Will I wind up teaching the paddle float reentry to the Scouts in subsequent sessions?  Are you going to report me to the ACA?  Will there be fines and suspensions if I don't?  I honestly don't know whether I will work on the paddle float rentry with the boys.  If they have the other skills that they will need to utilize dialed in, then I will consider it.  Part of it is risk management and its close companion, failure mode evaluation and analysis.  We will be paddling as a group out to whichever island we manage to secure a campsite on.  We will not paddle if the wind is over around 10mph and group discipline will be ruthlessly maintained, much more than in the equivalent adult  group where self esteem issues are much more of a concern than with the Scouts.  We will play with some cowboy reentries as these guys are supple and athletic with a marvelous sense of balance.  We will most certainly do an 'all in' and let them figure out how to deal with it.  Since the Scout motto is Be Prepared I guess I have to at least demo the damn thing and see if any of em want to try it.

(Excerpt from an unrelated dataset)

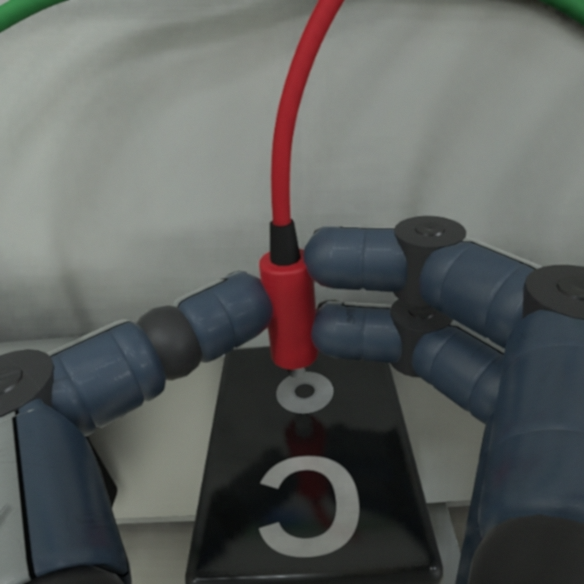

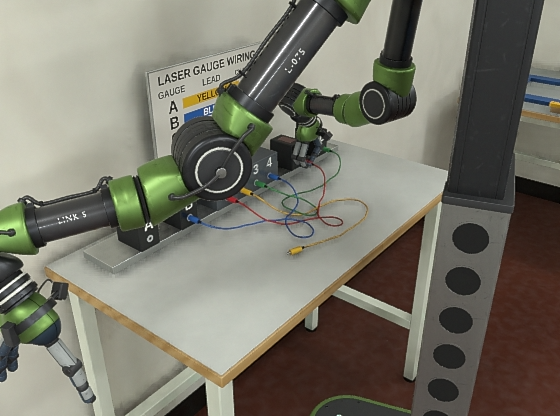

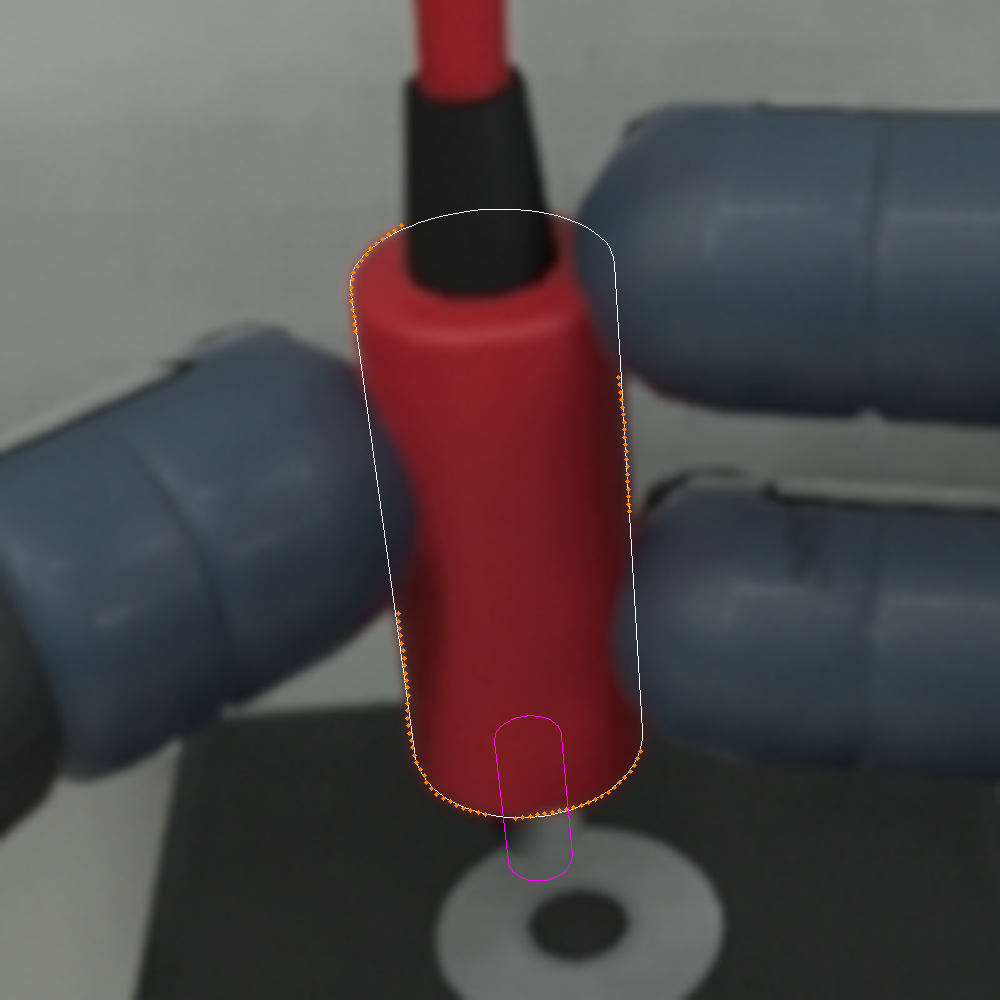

Even though I have a jaundiced view of the paddle float reentry, that is not to say a paddle float is worthless.  It's excellent to mark where your beer is cooling in the lake, demonstrated above by the BessemerConvivialist, and can make a fine emergency pillow or lower back support in a pinch.  It can also be a stabilization device.  On a crossing from Oak Island to Red Cliff Point a few years back a beginner paddler became freaked at the rebound waves coming off the point, freaked to the point of being frozen and unable to paddle.  His resourceful and more experienced companions inflated two paddle floats, stuck one on each paddle blade for bombproof stability, and clipped on a tow line until they cleared the cliffs.  Given the small space it requires, a paddle float is essential equipment along with the bilge pump.  I just have my doubts about its effectiveness in getting a beginning paddler back into the boat in anything other than small wind waves and fairly calm seas.  To teach the paddle float or not teach the paddle float, that is the question.

6 comments:

bonnie said...

Old paddlefloats also make good repair material!

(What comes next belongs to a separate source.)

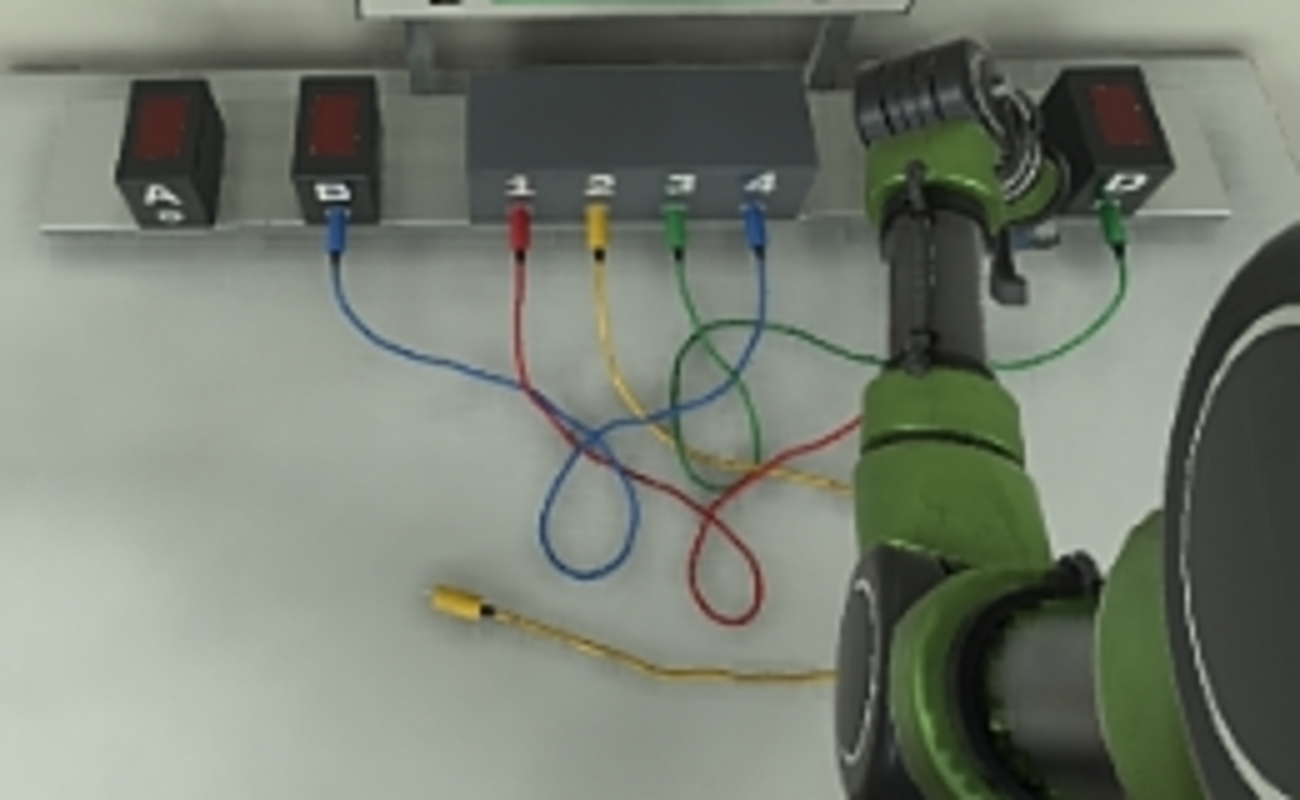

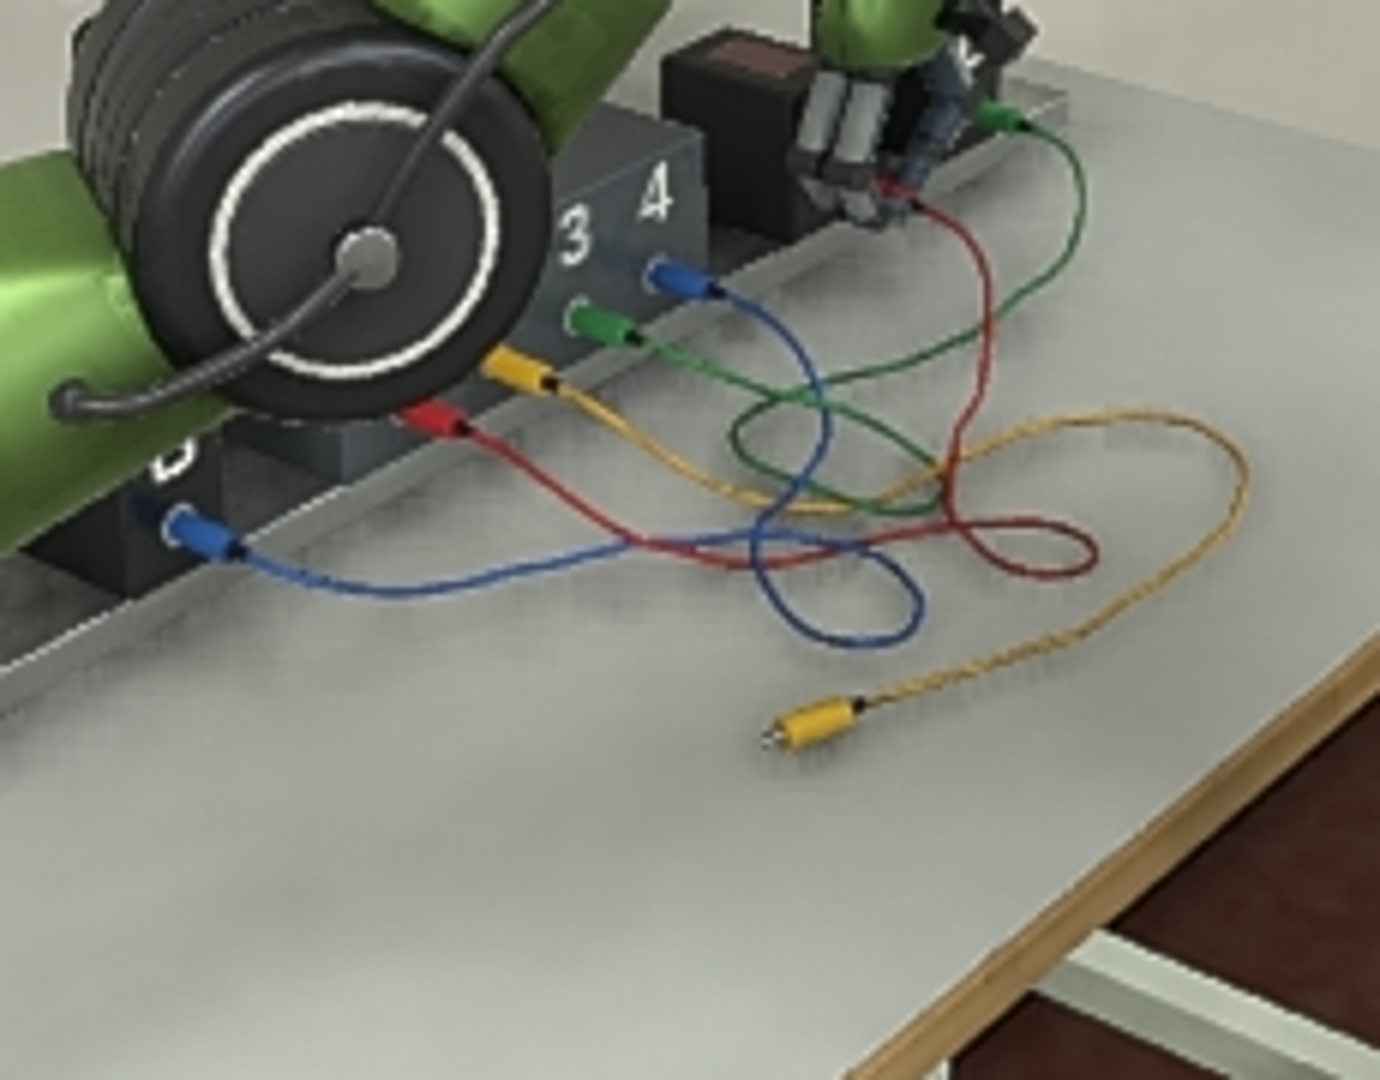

http://frogma.blogspot.com/2011/08/why-i-never-threw-away-my-old-paddle.html

Jeremiah Johnstone said...

heck, it is just like swamping a canoe right? tj

Daelb said...

I am a beginning kayaker that could not self rescue using the "paddle float rescue" technique. A friend, Kathy Morrison, taught us the "heel hook" method which also uses a float but it is much simpler and much much faster. An advantage is that it translates very well to an assisted rescue and can get a paddler back in the boat in way less than 30 seconds.

Bryan said...

Practice. Practice. Practice. A beginner can't expect to practice a paddlefloat rescue once during a safety and rescue class and then go out into six-foot chop on Lake Superior and expect it to work, just as you wouldn't expect a beginner to be able to paddle in choppy LS waves after an ACA Intro to Kayak. The key at getting better with the paddlefloat rescue is using it in progressively hard situations in a control environment. Then it becomes worthwhile and effective in larger conditions when needed.

It's also a great way to help teach balance.

DaveO said...

Daelb, I played with the heel hook after I saw Jeremy Vore's video. It seems to work pretty good. Bryan, I can't seem to interest anyone, beginner or intermediate, into practicing that paddle float rescue. Like the cowboy or afore mentioned heel hook, (or rolls for that matter), if you don't practice you are screwed. Therin lies the problem: over confidence in what can be a tricky technique.

Anonymous said...

Since an experienced paddler, let alone an inexperienced one, would NEVER venture ALONE into turbulent water, why would anyone go to all the trouble to set up a paddle-float assisted reentry, when you have at least one, if not more, experienced paddlers out there with you and a T-rescue is much faster, easier, and safer than the paddle-float.